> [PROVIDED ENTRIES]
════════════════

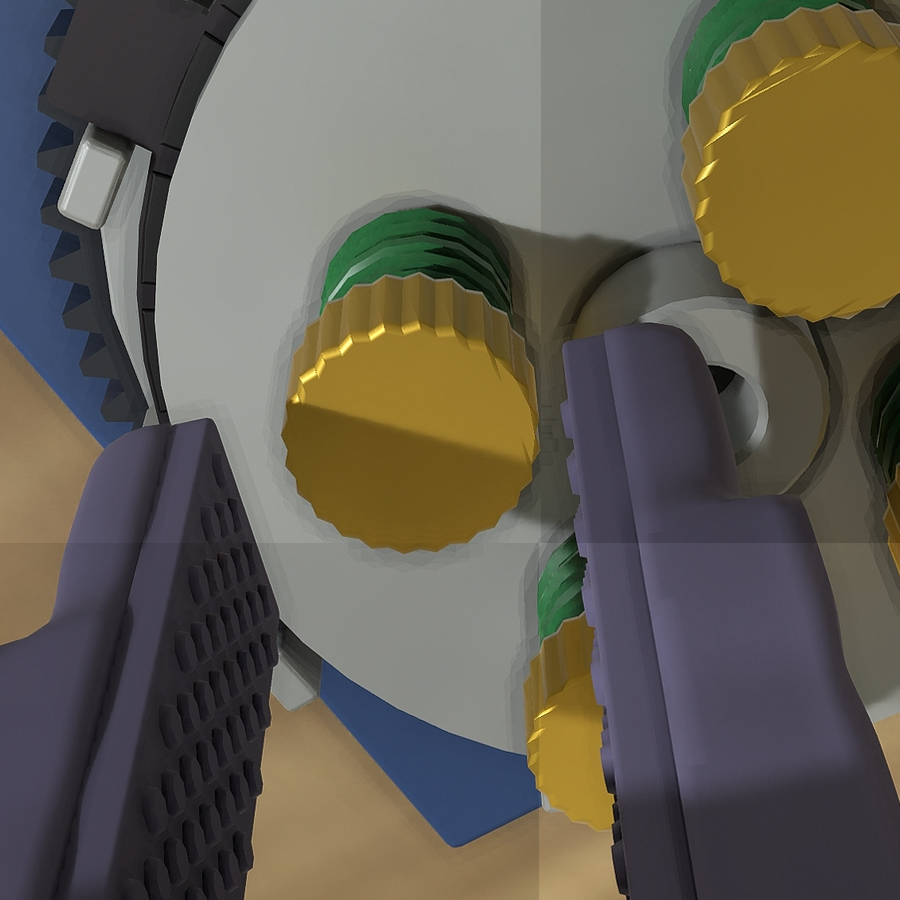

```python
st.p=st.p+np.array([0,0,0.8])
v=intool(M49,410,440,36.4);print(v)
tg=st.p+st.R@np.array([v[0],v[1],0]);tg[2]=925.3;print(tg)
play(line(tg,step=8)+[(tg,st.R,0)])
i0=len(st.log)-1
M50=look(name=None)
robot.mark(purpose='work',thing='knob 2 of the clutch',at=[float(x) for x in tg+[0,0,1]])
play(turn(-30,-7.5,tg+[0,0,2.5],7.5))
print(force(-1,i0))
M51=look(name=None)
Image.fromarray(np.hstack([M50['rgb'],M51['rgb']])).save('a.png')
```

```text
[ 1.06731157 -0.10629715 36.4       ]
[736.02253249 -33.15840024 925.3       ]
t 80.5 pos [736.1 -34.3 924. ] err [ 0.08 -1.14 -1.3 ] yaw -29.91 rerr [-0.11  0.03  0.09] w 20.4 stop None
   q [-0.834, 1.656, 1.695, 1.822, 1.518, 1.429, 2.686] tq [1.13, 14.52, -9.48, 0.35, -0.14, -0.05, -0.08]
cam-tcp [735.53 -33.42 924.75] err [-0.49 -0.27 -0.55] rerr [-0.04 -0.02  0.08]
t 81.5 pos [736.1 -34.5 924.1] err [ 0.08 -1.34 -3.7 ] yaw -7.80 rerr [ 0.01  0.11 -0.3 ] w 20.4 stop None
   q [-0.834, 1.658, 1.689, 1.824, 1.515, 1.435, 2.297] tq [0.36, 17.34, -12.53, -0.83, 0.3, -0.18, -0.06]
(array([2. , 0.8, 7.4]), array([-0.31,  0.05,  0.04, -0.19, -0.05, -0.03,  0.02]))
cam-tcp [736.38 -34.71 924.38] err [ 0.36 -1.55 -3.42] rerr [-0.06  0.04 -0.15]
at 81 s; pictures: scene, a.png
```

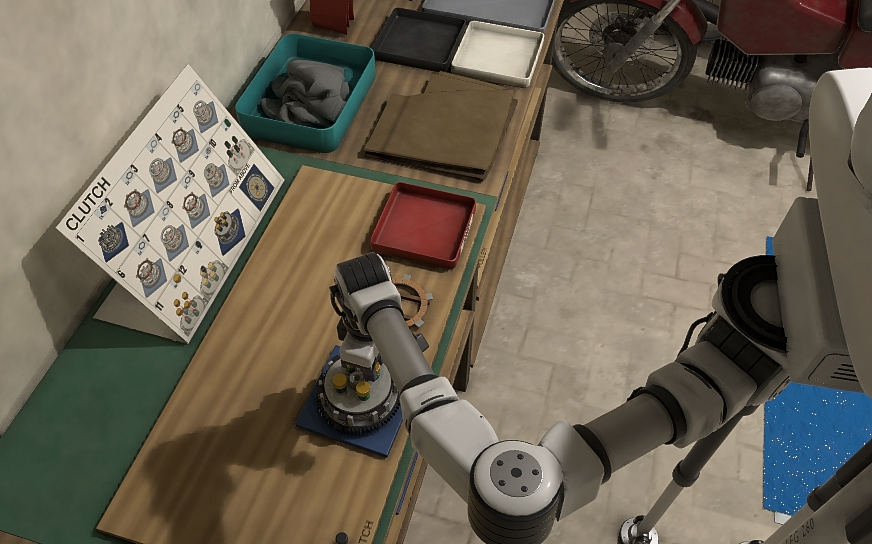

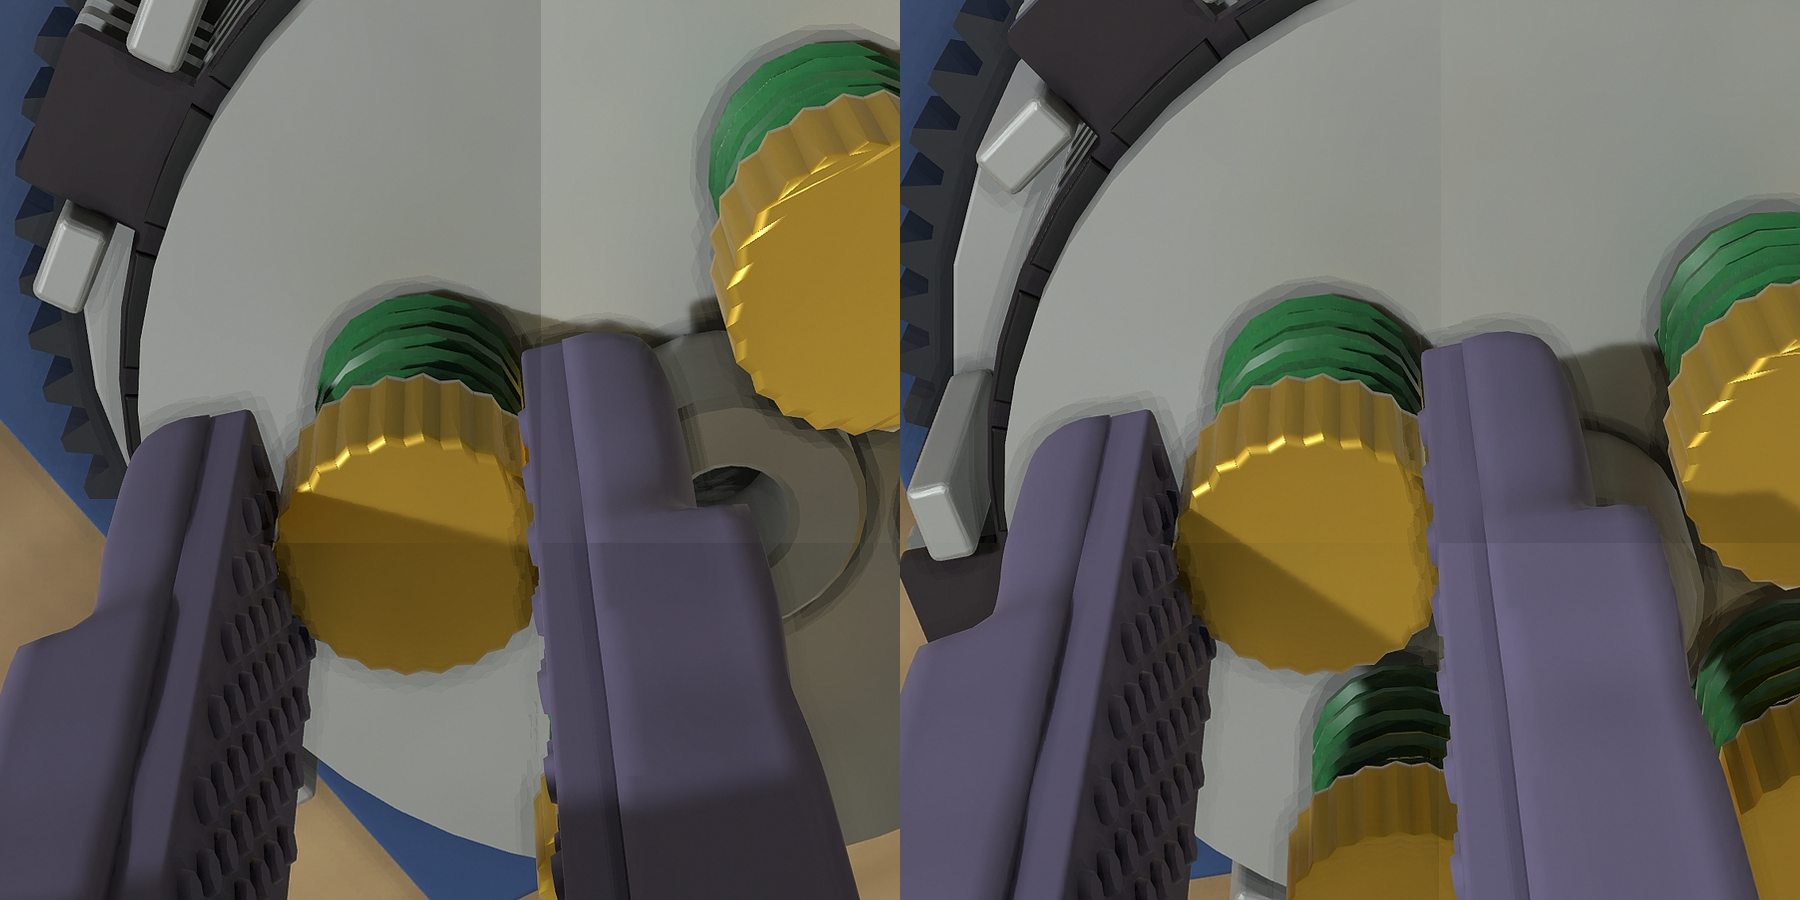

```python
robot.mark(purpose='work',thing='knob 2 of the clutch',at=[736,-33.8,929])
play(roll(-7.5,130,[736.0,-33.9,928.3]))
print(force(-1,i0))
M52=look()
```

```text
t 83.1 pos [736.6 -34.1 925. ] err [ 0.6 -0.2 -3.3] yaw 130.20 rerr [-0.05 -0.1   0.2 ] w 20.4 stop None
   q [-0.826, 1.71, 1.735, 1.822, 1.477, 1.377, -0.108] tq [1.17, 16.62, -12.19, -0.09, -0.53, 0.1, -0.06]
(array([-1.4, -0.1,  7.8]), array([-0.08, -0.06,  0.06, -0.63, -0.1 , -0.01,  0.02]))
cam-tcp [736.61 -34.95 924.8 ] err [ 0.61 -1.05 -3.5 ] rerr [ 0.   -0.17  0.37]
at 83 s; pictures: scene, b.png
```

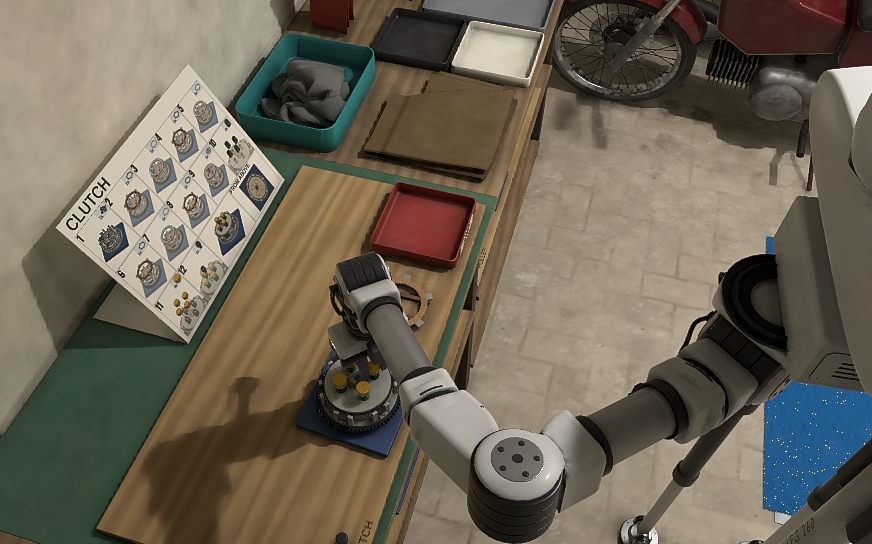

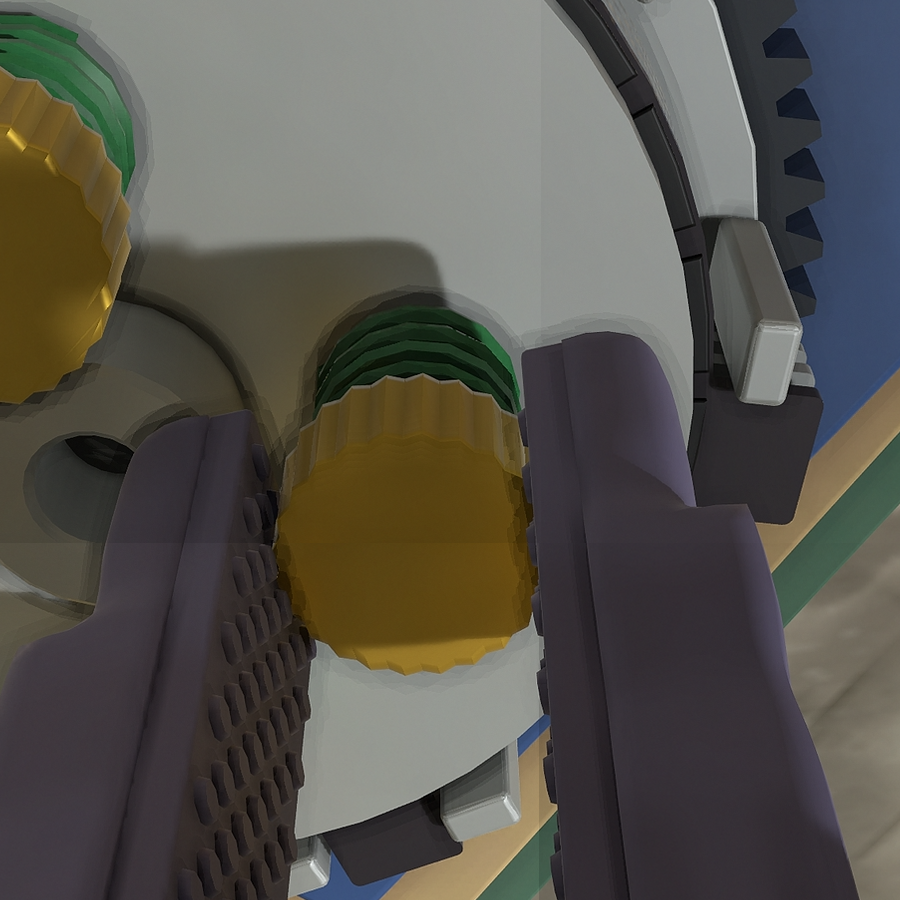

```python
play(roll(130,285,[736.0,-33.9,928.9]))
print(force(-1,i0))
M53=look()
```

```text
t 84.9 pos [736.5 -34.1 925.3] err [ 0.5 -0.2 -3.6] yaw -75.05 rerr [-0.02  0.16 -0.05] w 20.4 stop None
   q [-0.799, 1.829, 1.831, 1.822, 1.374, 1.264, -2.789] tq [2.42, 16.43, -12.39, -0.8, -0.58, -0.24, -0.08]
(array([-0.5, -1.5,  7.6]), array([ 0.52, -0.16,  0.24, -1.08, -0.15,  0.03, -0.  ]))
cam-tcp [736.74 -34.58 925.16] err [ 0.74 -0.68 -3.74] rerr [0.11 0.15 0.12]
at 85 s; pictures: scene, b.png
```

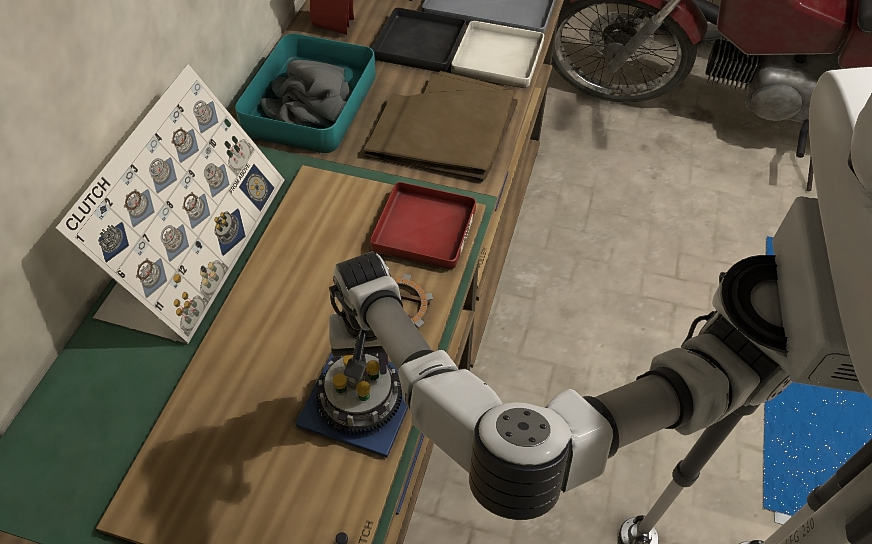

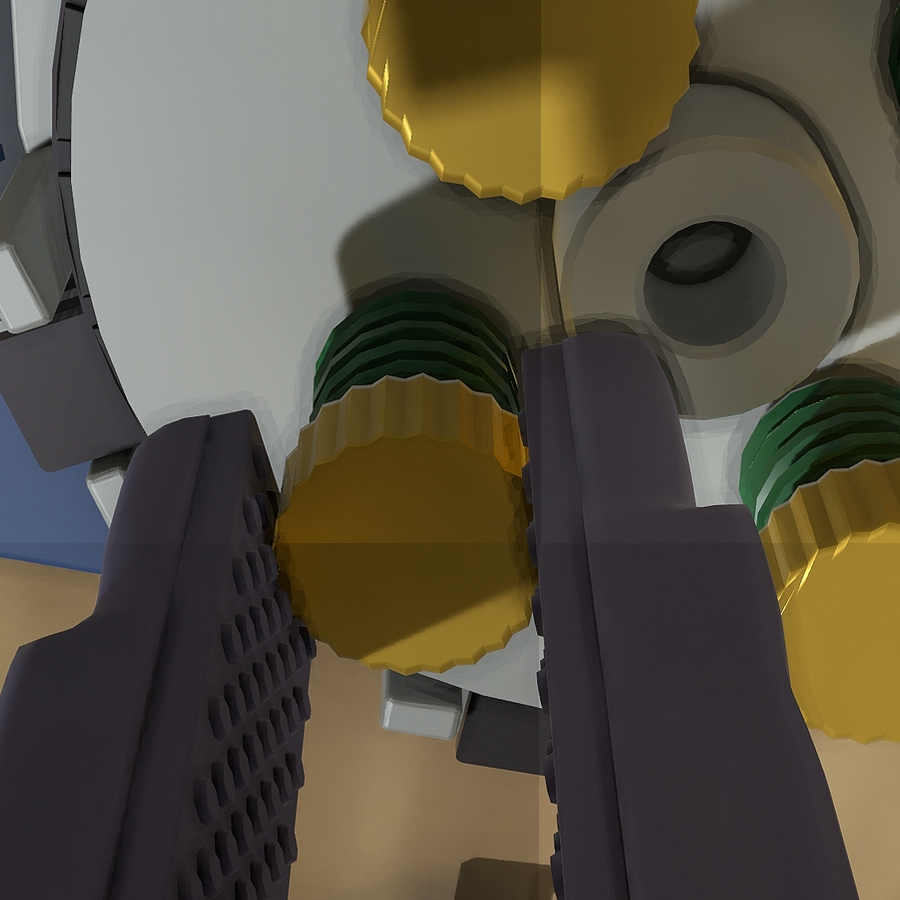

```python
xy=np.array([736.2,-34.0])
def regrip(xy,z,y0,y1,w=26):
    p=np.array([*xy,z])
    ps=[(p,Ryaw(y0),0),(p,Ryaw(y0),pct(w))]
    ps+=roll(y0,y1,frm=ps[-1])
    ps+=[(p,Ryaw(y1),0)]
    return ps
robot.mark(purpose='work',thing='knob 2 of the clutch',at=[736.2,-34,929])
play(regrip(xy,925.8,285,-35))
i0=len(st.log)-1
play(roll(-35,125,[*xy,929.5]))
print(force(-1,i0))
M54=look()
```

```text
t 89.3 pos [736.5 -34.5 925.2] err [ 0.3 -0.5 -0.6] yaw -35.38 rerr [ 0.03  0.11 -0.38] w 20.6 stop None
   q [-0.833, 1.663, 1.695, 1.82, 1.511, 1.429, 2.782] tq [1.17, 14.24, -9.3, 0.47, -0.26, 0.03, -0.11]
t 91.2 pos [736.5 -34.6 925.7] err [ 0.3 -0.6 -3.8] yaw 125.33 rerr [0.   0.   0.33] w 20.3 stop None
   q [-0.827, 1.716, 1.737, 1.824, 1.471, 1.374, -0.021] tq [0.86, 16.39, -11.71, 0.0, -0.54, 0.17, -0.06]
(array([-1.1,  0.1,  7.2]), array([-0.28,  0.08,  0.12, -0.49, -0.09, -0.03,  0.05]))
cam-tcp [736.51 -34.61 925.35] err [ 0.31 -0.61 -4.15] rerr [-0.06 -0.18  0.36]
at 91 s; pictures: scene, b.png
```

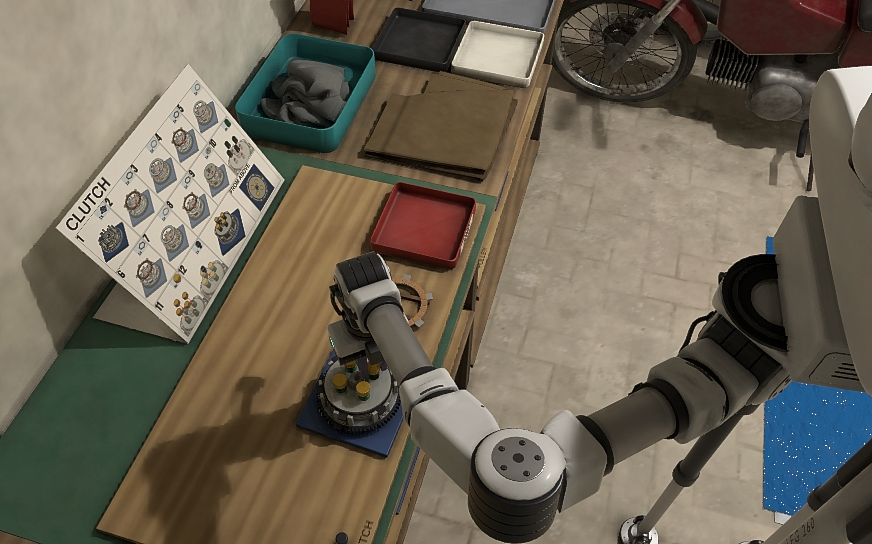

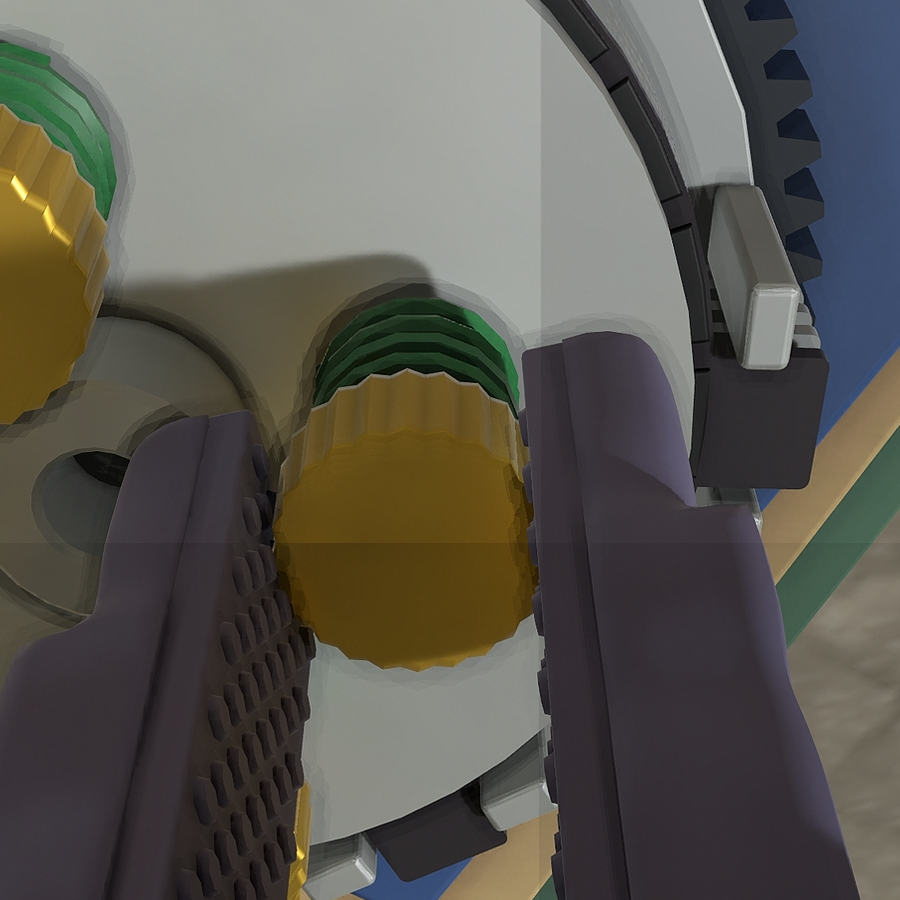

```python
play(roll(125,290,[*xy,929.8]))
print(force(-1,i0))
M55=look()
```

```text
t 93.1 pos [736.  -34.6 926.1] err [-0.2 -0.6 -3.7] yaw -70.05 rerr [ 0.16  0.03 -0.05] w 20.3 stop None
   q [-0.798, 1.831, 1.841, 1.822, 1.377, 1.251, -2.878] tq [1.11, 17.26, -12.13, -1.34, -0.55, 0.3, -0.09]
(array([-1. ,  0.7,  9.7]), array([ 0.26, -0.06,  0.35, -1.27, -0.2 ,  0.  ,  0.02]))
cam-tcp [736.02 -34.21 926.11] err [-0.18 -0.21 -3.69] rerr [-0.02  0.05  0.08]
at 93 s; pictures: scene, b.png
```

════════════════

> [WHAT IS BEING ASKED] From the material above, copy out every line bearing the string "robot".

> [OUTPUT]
robot.mark(purpose='work',thing='knob 2 of the clutch',at=[float(x) for x in tg+[0,0,1]])
robot.mark(purpose='work',thing='knob 2 of the clutch',at=[736,-33.8,929])
robot.mark(purpose='work',thing='knob 2 of the clutch',at=[736.2,-34,929])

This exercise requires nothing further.